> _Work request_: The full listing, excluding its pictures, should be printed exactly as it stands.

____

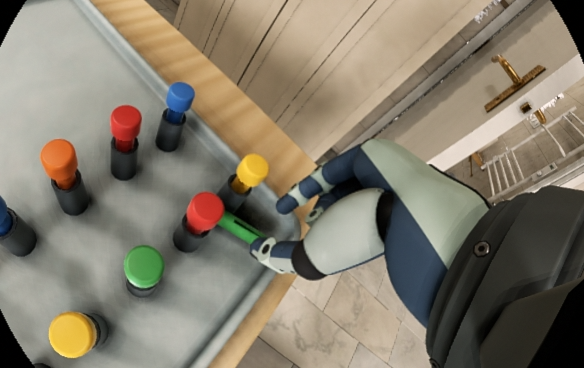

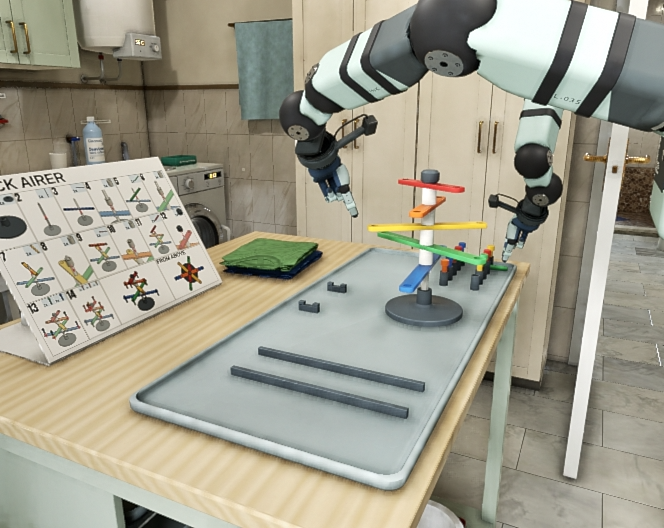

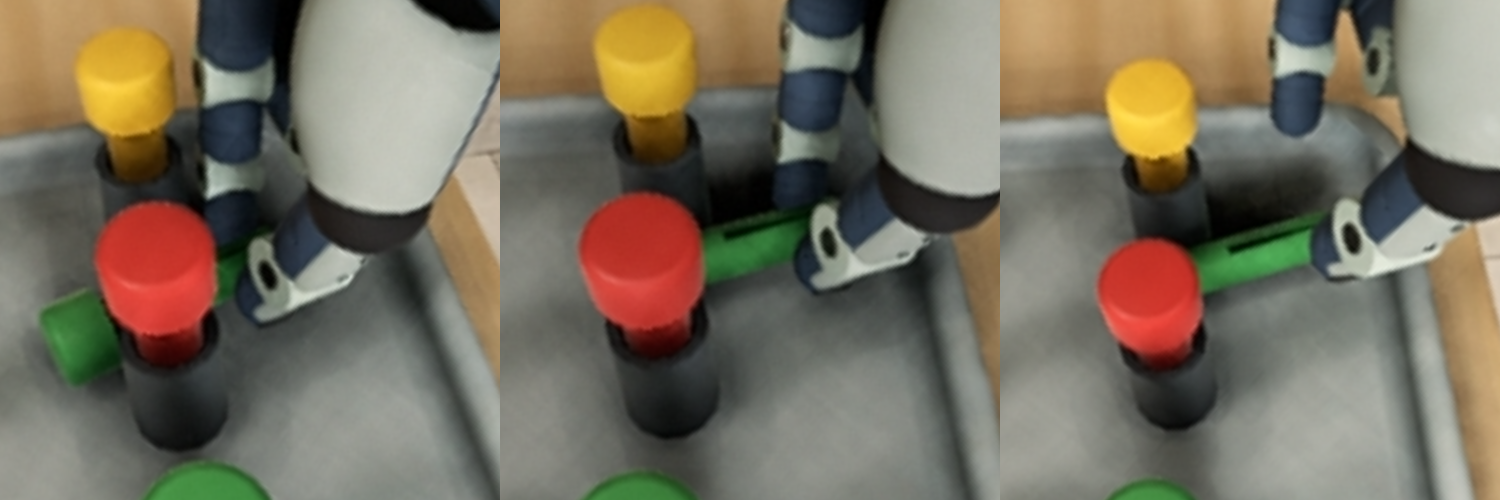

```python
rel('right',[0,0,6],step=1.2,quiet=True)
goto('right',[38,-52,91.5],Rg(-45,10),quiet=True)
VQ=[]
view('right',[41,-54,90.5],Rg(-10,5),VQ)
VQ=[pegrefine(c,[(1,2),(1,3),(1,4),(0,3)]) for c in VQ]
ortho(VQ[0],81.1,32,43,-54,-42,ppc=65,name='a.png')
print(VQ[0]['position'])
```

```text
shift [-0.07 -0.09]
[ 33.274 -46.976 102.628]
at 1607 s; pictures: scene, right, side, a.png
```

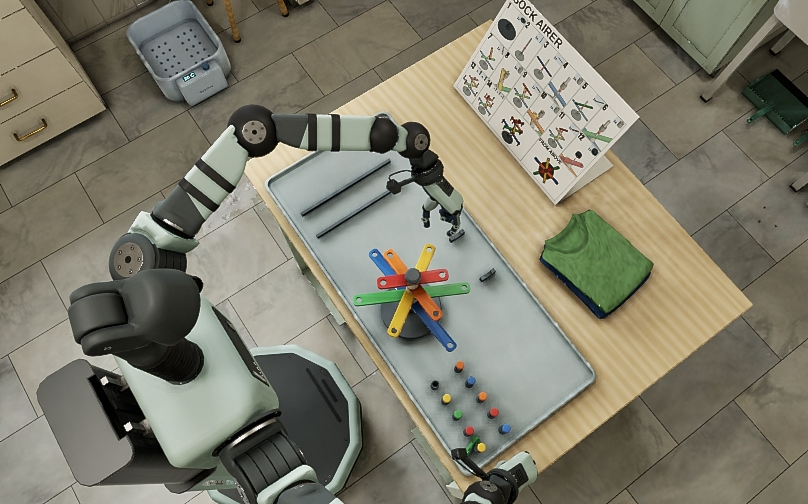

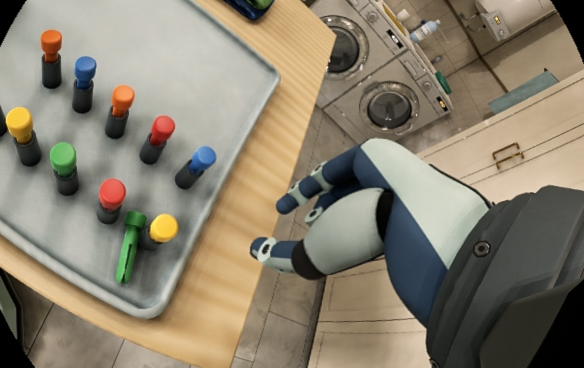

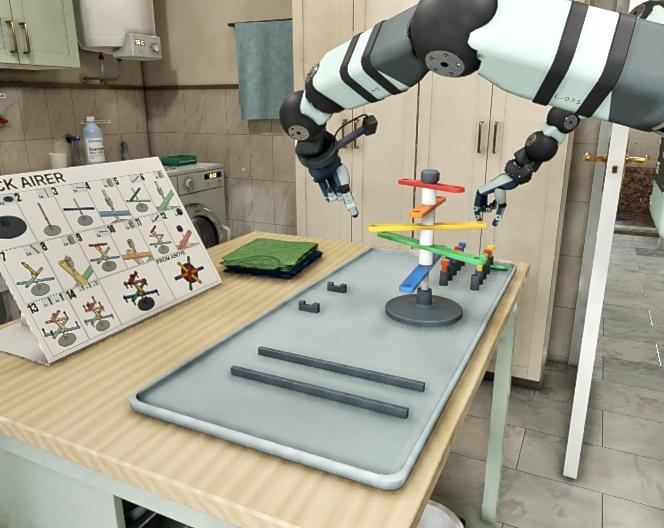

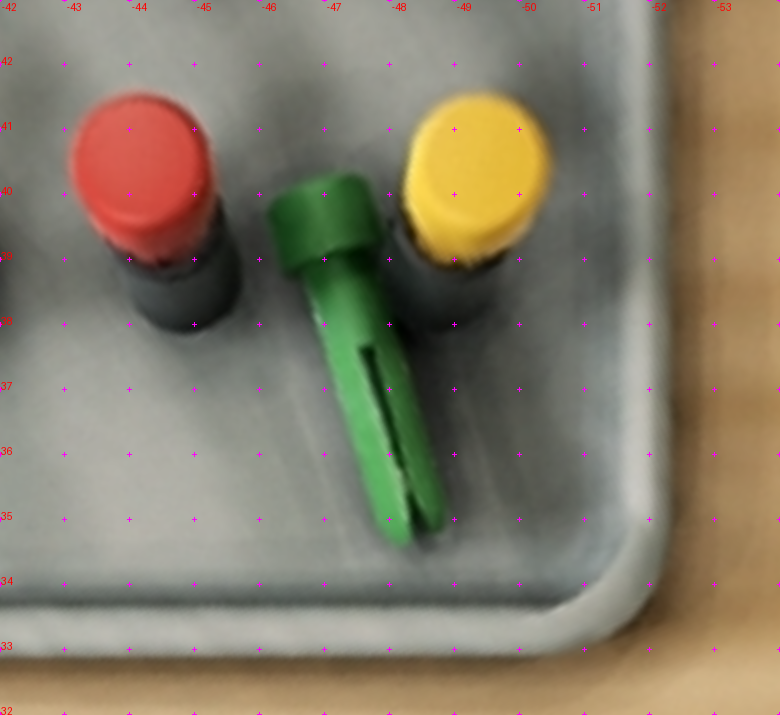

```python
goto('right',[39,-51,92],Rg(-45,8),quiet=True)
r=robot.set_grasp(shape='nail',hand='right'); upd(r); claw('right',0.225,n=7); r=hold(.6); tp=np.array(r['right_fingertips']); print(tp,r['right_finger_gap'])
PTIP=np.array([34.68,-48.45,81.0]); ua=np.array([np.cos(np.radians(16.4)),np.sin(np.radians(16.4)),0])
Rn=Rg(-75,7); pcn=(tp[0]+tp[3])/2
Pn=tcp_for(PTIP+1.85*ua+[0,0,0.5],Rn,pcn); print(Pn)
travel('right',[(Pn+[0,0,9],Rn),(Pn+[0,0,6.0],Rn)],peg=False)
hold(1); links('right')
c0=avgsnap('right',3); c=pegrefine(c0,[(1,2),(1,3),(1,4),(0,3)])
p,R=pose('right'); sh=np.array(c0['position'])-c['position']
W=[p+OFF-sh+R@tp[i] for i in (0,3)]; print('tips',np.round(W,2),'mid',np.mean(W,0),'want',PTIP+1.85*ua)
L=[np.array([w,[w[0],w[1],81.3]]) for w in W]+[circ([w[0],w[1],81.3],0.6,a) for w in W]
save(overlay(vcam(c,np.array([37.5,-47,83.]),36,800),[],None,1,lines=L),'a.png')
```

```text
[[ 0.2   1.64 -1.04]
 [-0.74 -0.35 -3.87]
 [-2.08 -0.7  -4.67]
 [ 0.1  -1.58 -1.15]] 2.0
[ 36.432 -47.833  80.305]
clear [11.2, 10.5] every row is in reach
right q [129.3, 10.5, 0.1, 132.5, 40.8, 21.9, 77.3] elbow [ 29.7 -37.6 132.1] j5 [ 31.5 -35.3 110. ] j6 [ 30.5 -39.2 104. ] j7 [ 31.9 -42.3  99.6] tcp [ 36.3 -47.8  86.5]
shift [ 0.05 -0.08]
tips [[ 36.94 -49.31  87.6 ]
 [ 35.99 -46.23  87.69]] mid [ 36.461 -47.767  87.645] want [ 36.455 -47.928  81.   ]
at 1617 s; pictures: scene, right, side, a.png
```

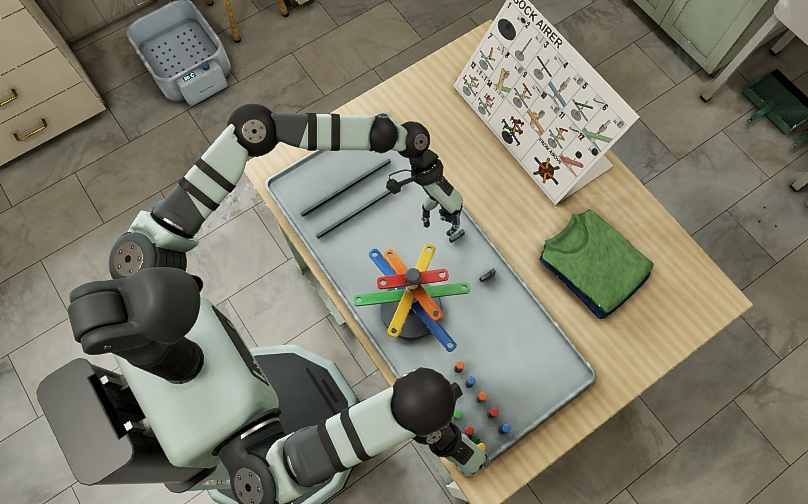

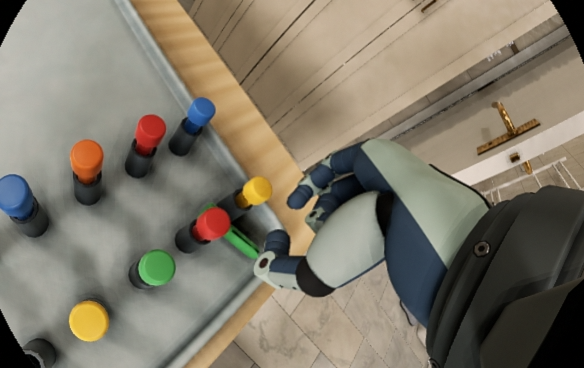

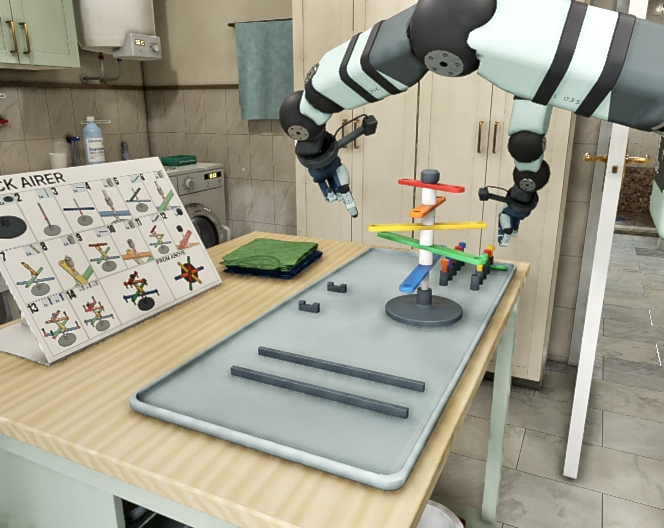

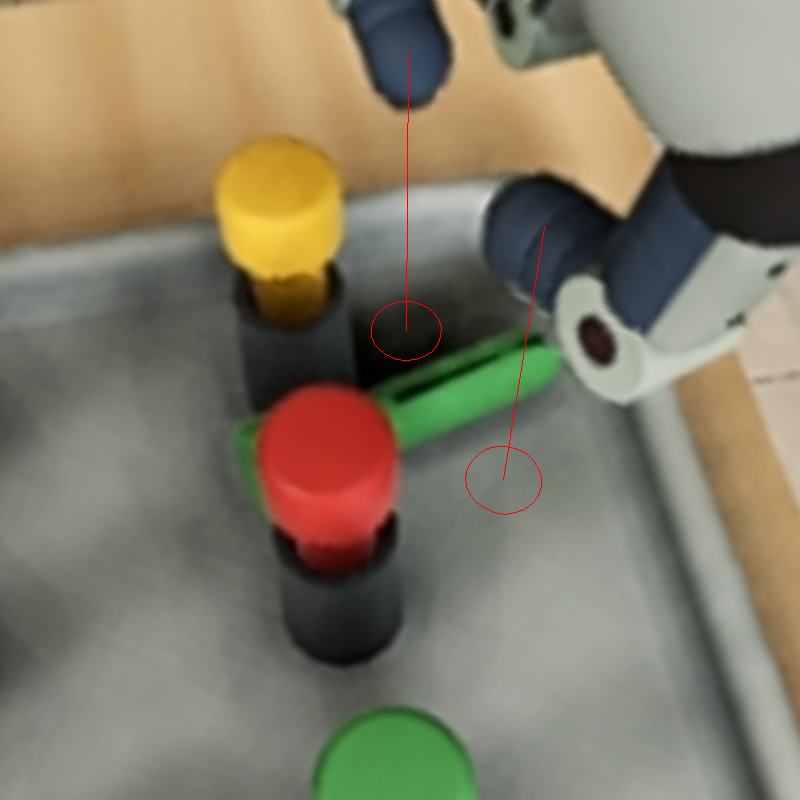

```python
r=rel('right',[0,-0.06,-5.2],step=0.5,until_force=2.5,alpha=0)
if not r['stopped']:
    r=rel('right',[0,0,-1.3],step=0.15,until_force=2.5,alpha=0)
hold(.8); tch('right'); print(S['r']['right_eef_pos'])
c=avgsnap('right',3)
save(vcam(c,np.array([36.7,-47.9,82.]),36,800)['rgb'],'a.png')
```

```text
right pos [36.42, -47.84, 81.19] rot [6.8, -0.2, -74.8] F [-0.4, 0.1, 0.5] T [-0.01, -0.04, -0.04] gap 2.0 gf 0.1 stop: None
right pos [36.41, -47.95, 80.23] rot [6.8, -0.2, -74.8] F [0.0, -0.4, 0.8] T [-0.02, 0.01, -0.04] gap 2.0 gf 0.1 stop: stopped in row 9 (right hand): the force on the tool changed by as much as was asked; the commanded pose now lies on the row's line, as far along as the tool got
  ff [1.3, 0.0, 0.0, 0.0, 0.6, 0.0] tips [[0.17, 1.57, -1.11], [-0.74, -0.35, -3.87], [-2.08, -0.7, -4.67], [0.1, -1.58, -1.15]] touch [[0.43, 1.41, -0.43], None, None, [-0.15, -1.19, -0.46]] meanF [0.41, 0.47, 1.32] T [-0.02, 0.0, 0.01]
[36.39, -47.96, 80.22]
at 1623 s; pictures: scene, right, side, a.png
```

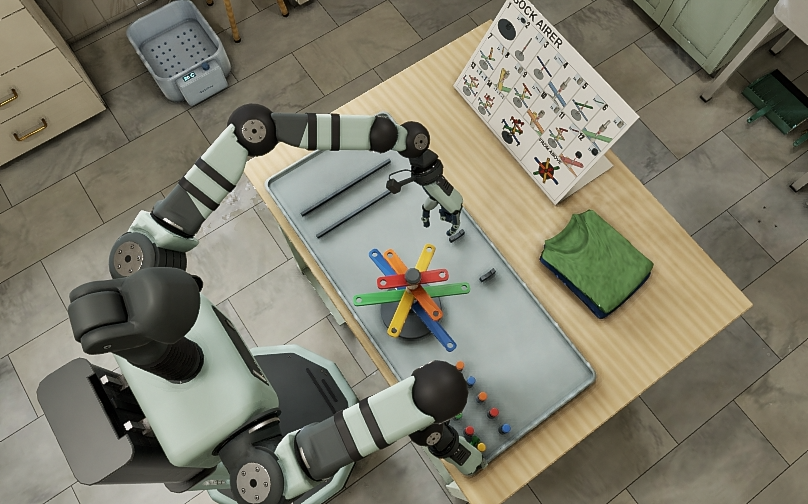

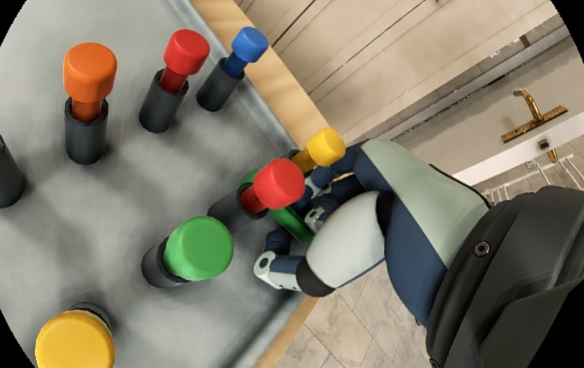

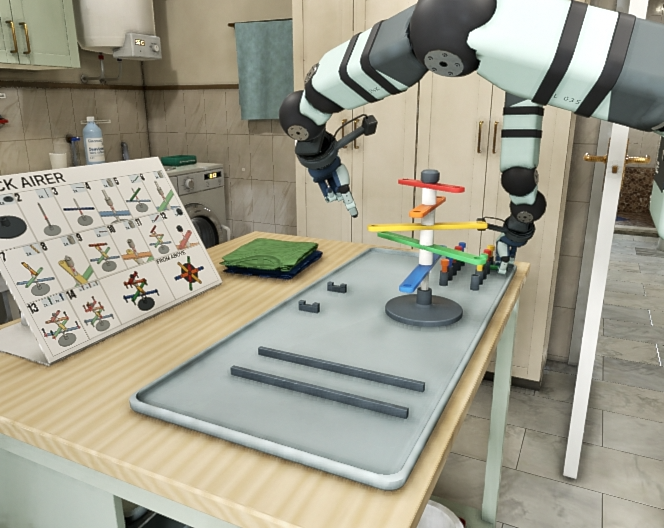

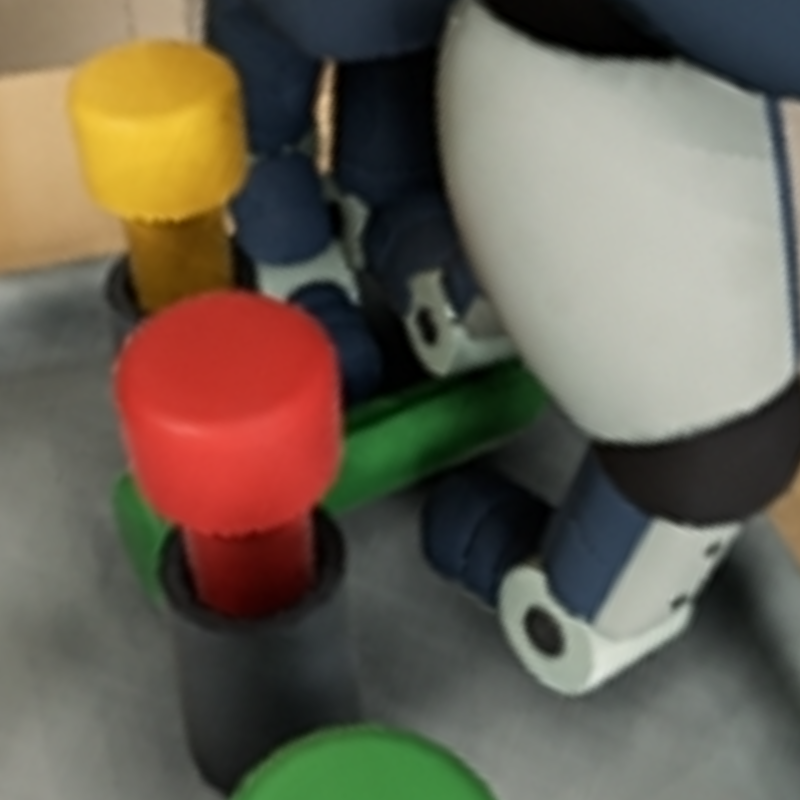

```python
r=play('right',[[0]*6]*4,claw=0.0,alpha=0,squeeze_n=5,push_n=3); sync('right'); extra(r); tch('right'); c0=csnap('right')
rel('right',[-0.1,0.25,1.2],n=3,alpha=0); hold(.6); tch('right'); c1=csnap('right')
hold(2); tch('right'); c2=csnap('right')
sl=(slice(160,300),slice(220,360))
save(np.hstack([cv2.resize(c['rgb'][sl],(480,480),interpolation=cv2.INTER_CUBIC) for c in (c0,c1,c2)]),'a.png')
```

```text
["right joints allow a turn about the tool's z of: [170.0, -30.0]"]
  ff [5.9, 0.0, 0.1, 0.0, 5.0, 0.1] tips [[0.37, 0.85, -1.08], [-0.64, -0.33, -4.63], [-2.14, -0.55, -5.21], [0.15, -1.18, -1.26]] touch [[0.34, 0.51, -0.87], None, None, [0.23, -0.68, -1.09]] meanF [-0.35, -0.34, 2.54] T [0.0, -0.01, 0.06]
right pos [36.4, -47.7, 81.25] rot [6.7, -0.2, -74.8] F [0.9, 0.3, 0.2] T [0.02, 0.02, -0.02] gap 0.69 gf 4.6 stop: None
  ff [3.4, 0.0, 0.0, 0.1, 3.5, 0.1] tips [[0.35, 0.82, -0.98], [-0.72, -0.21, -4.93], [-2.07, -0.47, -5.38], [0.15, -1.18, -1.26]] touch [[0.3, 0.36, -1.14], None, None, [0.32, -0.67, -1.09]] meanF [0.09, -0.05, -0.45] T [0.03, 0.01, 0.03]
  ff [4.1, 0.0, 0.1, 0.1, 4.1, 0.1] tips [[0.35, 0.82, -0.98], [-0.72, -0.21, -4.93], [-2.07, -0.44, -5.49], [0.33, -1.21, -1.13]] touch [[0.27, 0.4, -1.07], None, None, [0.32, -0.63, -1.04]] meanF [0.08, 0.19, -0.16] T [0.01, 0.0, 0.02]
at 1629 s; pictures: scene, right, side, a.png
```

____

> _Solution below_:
```python
rel('right',[0,0,6],step=1.2,quiet=True)
goto('right',[38,-52,91.5],Rg(-45,10),quiet=True)
VQ=[]
view('right',[41,-54,90.5],Rg(-10,5),VQ)
VQ=[pegrefine(c,[(1,2),(1,3),(1,4),(0,3)]) for c in VQ]
ortho(VQ[0],81.1,32,43,-54,-42,ppc=65,name='a.png')
print(VQ[0]['position'])
```

```text
shift [-0.07 -0.09]
[ 33.274 -46.976 102.628]
at 1607 s; pictures: scene, right, side, a.png
```





```python
goto('right',[39,-51,92],Rg(-45,8),quiet=True)
r=robot.set_grasp(shape='nail',hand='right'); upd(r); claw('right',0.225,n=7); r=hold(.6); tp=np.array(r['right_fingertips']); print(tp,r['right_finger_gap'])
PTIP=np.array([34.68,-48.45,81.0]); ua=np.array([np.cos(np.radians(16.4)),np.sin(np.radians(16.4)),0])
Rn=Rg(-75,7); pcn=(tp[0]+tp[3])/2
Pn=tcp_for(PTIP+1.85*ua+[0,0,0.5],Rn,pcn); print(Pn)
travel('right',[(Pn+[0,0,9],Rn),(Pn+[0,0,6.0],Rn)],peg=False)
hold(1); links('right')
c0=avgsnap('right',3); c=pegrefine(c0,[(1,2),(1,3),(1,4),(0,3)])
p,R=pose('right'); sh=np.array(c0['position'])-c['position']
W=[p+OFF-sh+R@tp[i] for i in (0,3)]; print('tips',np.round(W,2),'mid',np.mean(W,0),'want',PTIP+1.85*ua)
L=[np.array([w,[w[0],w[1],81.3]]) for w in W]+[circ([w[0],w[1],81.3],0.6,a) for w in W]
save(overlay(vcam(c,np.array([37.5,-47,83.]),36,800),[],None,1,lines=L),'a.png')
```

```text
[[ 0.2   1.64 -1.04]
 [-0.74 -0.35 -3.87]
 [-2.08 -0.7  -4.67]
 [ 0.1  -1.58 -1.15]] 2.0
[ 36.432 -47.833  80.305]
clear [11.2, 10.5] every row is in reach
right q [129.3, 10.5, 0.1, 132.5, 40.8, 21.9, 77.3] elbow [ 29.7 -37.6 132.1] j5 [ 31.5 -35.3 110. ] j6 [ 30.5 -39.2 104. ] j7 [ 31.9 -42.3  99.6] tcp [ 36.3 -47.8  86.5]
shift [ 0.05 -0.08]
tips [[ 36.94 -49.31  87.6 ]
 [ 35.99 -46.23  87.69]] mid [ 36.461 -47.767  87.645] want [ 36.455 -47.928  81.   ]
at 1617 s; pictures: scene, right, side, a.png
```





```python
r=rel('right',[0,-0.06,-5.2],step=0.5,until_force=2.5,alpha=0)
if not r['stopped']:
    r=rel('right',[0,0,-1.3],step=0.15,until_force=2.5,alpha=0)
hold(.8); tch('right'); print(S['r']['right_eef_pos'])
c=avgsnap('right',3)
save(vcam(c,np.array([36.7,-47.9,82.]),36,800)['rgb'],'a.png')
```

```text
right pos [36.42, -47.84, 81.19] rot [6.8, -0.2, -74.8] F [-0.4, 0.1, 0.5] T [-0.01, -0.04, -0.04] gap 2.0 gf 0.1 stop: None
right pos [36.41, -47.95, 80.23] rot [6.8, -0.2, -74.8] F [0.0, -0.4, 0.8] T [-0.02, 0.01, -0.04] gap 2.0 gf 0.1 stop: stopped in row 9 (right hand): the force on the tool changed by as much as was asked; the commanded pose now lies on the row's line, as far along as the tool got
  ff [1.3, 0.0, 0.0, 0.0, 0.6, 0.0] tips [[0.17, 1.57, -1.11], [-0.74, -0.35, -3.87], [-2.08, -0.7, -4.67], [0.1, -1.58, -1.15]] touch [[0.43, 1.41, -0.43], None, None, [-0.15, -1.19, -0.46]] meanF [0.41, 0.47, 1.32] T [-0.02, 0.0, 0.01]
[36.39, -47.96, 80.22]
at 1623 s; pictures: scene, right, side, a.png
```





```python
r=play('right',[[0]*6]*4,claw=0.0,alpha=0,squeeze_n=5,push_n=3); sync('right'); extra(r); tch('right'); c0=csnap('right')
rel('right',[-0.1,0.25,1.2],n=3,alpha=0); hold(.6); tch('right'); c1=csnap('right')
hold(2); tch('right'); c2=csnap('right')
sl=(slice(160,300),slice(220,360))
save(np.hstack([cv2.resize(c['rgb'][sl],(480,480),interpolation=cv2.INTER_CUBIC) for c in (c0,c1,c2)]),'a.png')
```

```text
["right joints allow a turn about the tool's z of: [170.0, -30.0]"]
  ff [5.9, 0.0, 0.1, 0.0, 5.0, 0.1] tips [[0.37, 0.85, -1.08], [-0.64, -0.33, -4.63], [-2.14, -0.55, -5.21], [0.15, -1.18, -1.26]] touch [[0.34, 0.51, -0.87], None, None, [0.23, -0.68, -1.09]] meanF [-0.35, -0.34, 2.54] T [0.0, -0.01, 0.06]
right pos [36.4, -47.7, 81.25] rot [6.7, -0.2, -74.8] F [0.9, 0.3, 0.2] T [0.02, 0.02, -0.02] gap 0.69 gf 4.6 stop: None
  ff [3.4, 0.0, 0.0, 0.1, 3.5, 0.1] tips [[0.35, 0.82, -0.98], [-0.72, -0.21, -4.93], [-2.07, -0.47, -5.38], [0.15, -1.18, -1.26]] touch [[0.3, 0.36, -1.14], None, None, [0.32, -0.67, -1.09]] meanF [0.09, -0.05, -0.45] T [0.03, 0.01, 0.03]
  ff [4.1, 0.0, 0.1, 0.1, 4.1, 0.1] tips [[0.35, 0.82, -0.98], [-0.72, -0.21, -4.93], [-2.07, -0.44, -5.49], [0.33, -1.21, -1.13]] touch [[0.27, 0.4, -1.07], None, None, [0.32, -0.63, -1.04]] meanF [0.08, 0.19, -0.16] T [0.01, 0.0, 0.02]
at 1629 s; pictures: scene, right, side, a.png
```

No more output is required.